Obersteiger Rasch, der die Gruben “Gottes Hülfe in der Noth” und Haus Sachsen hatte, wohnte bei der letzten Grube. Er war schon ein älterer Mann, dick und bequem. Er kam nicht in die Gruben, außer jedes Mal wenn die Monatsabrechnung war. Es ist bezeichnend, dass er es vorgezogen hat, von Haus Sachsen über Kongsberg nach Saggrenda zu fahren, und von dort mit der Draisine zur „Gottes Hülfe Grube“ durch Kristians Stollen, d.h. eine Fahrt von mindestens 20 Kilometern im Sitzen, als durch die Schächte in die Grube zu fahren, ca. 300 Meter über Leitern. Für den kleinen Dicksack war es oft schwierig, an alle Stellen im Betrieb voranzukommen, was der Steiger Ussler einmal auf folgende Weise erzählte: “Wir hatten Durchschlag zwischen zwei Orten, und einen Umweg zu vermeiden, wollte der Obersteiger hindurch kriechen, aber dann steckte er fest mit seinem dicken Bauch, so dass er weder vor noch zurück konnte. Ich hatte dann nichts anderes zu tun, als ein Planken-Ende quer über seinen Hintern zu legen und mit einem Vorschlaghammer zuzuschlagen. Aber dann muss ich sagen, dass er durch das Loch kam mit einer Geschwindigkeit; er schoss heraus wie eine Kanonenkugel “. Auch wenn diese Erzählung mit Vorsicht genossen werden sollte, so ist sie doch bezeichnend.

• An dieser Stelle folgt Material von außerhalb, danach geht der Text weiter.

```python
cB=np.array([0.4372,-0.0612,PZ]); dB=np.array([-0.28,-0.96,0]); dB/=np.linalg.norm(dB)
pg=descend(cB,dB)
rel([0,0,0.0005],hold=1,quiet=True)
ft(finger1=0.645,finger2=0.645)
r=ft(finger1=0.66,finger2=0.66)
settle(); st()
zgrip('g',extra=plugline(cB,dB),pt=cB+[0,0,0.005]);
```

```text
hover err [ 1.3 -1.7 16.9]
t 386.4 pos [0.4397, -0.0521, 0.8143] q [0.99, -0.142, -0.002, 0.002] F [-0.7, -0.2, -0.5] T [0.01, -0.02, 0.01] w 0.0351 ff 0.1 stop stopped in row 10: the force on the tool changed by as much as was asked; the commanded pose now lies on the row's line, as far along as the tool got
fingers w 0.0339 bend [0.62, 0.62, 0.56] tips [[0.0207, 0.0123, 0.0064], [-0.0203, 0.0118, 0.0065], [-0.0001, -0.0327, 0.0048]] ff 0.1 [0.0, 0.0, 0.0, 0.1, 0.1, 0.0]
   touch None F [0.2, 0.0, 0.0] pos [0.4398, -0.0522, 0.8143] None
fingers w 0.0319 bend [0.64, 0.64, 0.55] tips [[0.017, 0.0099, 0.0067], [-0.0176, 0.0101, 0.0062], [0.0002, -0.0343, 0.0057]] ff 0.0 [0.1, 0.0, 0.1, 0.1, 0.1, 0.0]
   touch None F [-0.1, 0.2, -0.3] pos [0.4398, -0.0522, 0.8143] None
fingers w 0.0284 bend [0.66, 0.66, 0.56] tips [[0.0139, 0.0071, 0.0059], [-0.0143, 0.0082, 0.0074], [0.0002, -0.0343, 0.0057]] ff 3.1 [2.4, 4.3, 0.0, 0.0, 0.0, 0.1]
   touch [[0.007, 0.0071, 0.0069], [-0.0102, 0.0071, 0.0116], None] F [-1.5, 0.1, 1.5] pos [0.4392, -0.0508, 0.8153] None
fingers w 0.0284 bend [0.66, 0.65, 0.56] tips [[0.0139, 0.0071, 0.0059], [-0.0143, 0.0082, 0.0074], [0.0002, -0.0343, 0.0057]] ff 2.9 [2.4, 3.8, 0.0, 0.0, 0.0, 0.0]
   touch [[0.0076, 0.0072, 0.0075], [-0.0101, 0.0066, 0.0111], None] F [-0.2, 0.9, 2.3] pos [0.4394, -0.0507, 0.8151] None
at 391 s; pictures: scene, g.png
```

Derselbe Herman Ussler war übrigens als Schelm bekannt, und Direktor Andresen bekam das auch einmal zu spüren. Die Arbeit in den Gruben endete am Freitagmittag um 11 Uhr, und der Steiger hatte alles fertig gemacht, um nach Hause zu seiner Familie zu reisen. Dann kam Andresen und wollte in die Grube gehen. Obersteiger Corneliussen, der mir die Episode erzählt hat, und die Steiger mussten folgen; aber Ussler war sehr verärgert darüber, dass er die Arbeitskleidung anziehen musste. Damals gab es noch keine Fahrkunst in der Königsgrube (Kongens gruve), die sehr tief war, und man musste die Leitern benutzen. Auf den Plattformen, auf denen die Leitern standen, waren in bestimmten Abständen Wassertanks für den Brandfall im Schacht aufgestellt worden. Als nun die Kavalkade nach einer langen und mühsamen Fahrt wieder hoch ging, hielt Direktor Andresen auf einer dieser Plattformen an, auf der ein Wasserfass stand, zu dem ein wenig Wasser aus einem Spalt in der Bergmauer sickerte und begann, kräftige Schlücke kaltes Wasser zu trinken . Als er seinen Durst gestillt hatte, sagte er: “Nein, was für ein leckeres, frisches Wasser!” “Oho”, dachte Ussler, “jetzt werde ich mich für die Extratour in die Grube rächen” und sagte ganz ruhig: “Oh, es ist zum größten Teil Pisse!” “Tvi, tvi”, spuckte Andresen, “war das also das, was ich für einen seltsamen Geschmack hielt!” Hier konnte man die Kraft der Einbildung sehen. Das Wasser war nämlich sauber und frisch.